PROTECTING ROSES AND OTHER NOVEMBER GARDENING TIPS
Leonard Perry, UVM Horticulturist
and Charlie Nardozzi, Garden Consultant
Protecting roses for winter, draining hoses, and wrapping young tree trunks are some of the garden activities for this month.
Once the ground begins to freeze and you have consistent
temperatures in the low 20s (F), it's time to protect modern
hybrid roses from winter's wind and cold. The simplest method is
to mound bark mulch around the base of the rose (soil or compost
is less attractive to field mice), covering the graft union (the
swollen part of the stem near the ground). The mound should be
about one foot tall. Wait until spring to cut back the canes above
If a plant is rated for a zone warmer than the one shown for your
site, you might consider mulching. An example of a “tender
perennial” is crocosmia—a summer bulb producing spikes of red
(usually) flowers in mid-summer. Although usually listed as hardy
to zone 6 (average winter minimum of 0 to -10 degrees), these can
be grown even in a cold zone 3 (-30 degrees and below winter
minimum) with plenty of mulch or snow cover. You can find your
hardiness zones online from the USDA
(planthardiness.ars.usda.gov). Some plants are better off without
any mulch, especially in winter, when it can compact and encourage
rotting of the crowns. These include coral bells, delphiniums,
oriental poppies, iris, violas, and sedums.
Thanksgiving and Christmas cacti develop buds when night
temperatures are 55 to 60 degrees. If nights are warmer, place
your plant where it receives no light from about 5 p.m. to 8 a.m.
(such as in a closet) for 30 days. Don’t forget to move the plant
to light during the day.
It's time to bring hoses inside, or drain them if you leave them
outside. If the ground is frozen, the water in your outdoor hoses
will be too. If this happens, bring them into a garage where they
can warm up enough for the ice to melt. Then, coil them and store
for the winter. Avoid hanging them on a hook, which can cause
kinking. Make sure outdoor faucets are drained as well, and wrap
them for winter.
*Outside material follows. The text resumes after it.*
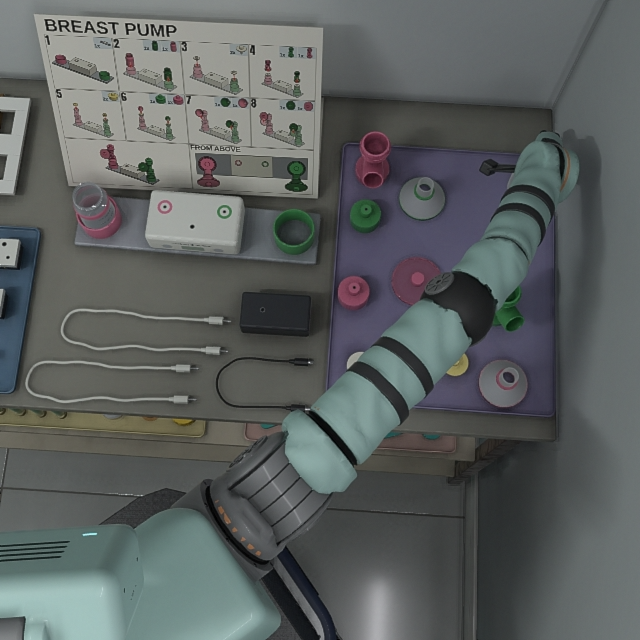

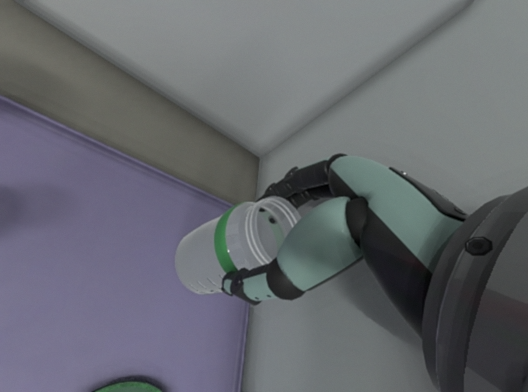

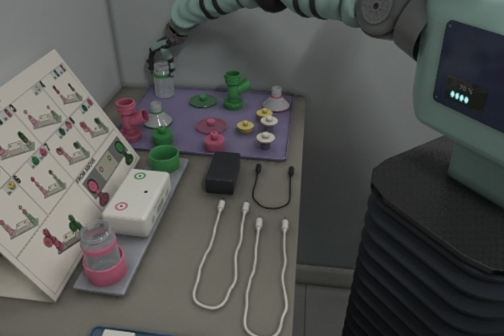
Otherwise, they will freeze and may crack, or
may leak next spring.
Ceramic and clay pots left outside can crack when the soil
inside, or water absorbed into the clay, freezes and expands.
Empty them and bring them into a shed, garage, or basement for
winter. Also bring in ceramic birdbaths and statuary. If too
large to move, empty pots and cover them with a tarp.
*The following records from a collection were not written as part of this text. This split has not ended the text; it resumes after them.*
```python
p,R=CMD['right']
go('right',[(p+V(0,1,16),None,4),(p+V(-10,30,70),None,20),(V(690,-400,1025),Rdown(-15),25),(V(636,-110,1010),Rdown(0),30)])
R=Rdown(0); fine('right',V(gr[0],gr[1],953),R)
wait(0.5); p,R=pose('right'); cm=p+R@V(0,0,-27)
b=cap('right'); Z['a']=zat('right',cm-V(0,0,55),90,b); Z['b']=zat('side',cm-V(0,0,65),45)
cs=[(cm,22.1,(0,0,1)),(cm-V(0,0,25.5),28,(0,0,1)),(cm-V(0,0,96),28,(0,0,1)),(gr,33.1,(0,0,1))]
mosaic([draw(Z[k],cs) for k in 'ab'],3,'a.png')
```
Plastic spiral tree wraps and brown paper wraps can protect tree
trunks from sunscald and gnawing by rodents. Put them in place
before the snow falls so they will extend all the way to the
ground, or else the critters can sneak underneath the snow and
feed on the exposed lower bark.
This is a good month to stock up on bird seed to keep your birds
around during winter, and nourished. Although some birds favor
some seeds more than others, you can’t go wrong with black oil
sunflower seeds which most like and which you often can find on
sale in large bags. Avoid the “filler” seeds found in the cheaper
mixes that birds don’t eat. Peanuts out-of-shell are another food
that is a favorite of bluejays, woodpeckers, nuthatches, and
chickadees. These are usually provided in a mesh tube feeder,
which these birds can cling onto.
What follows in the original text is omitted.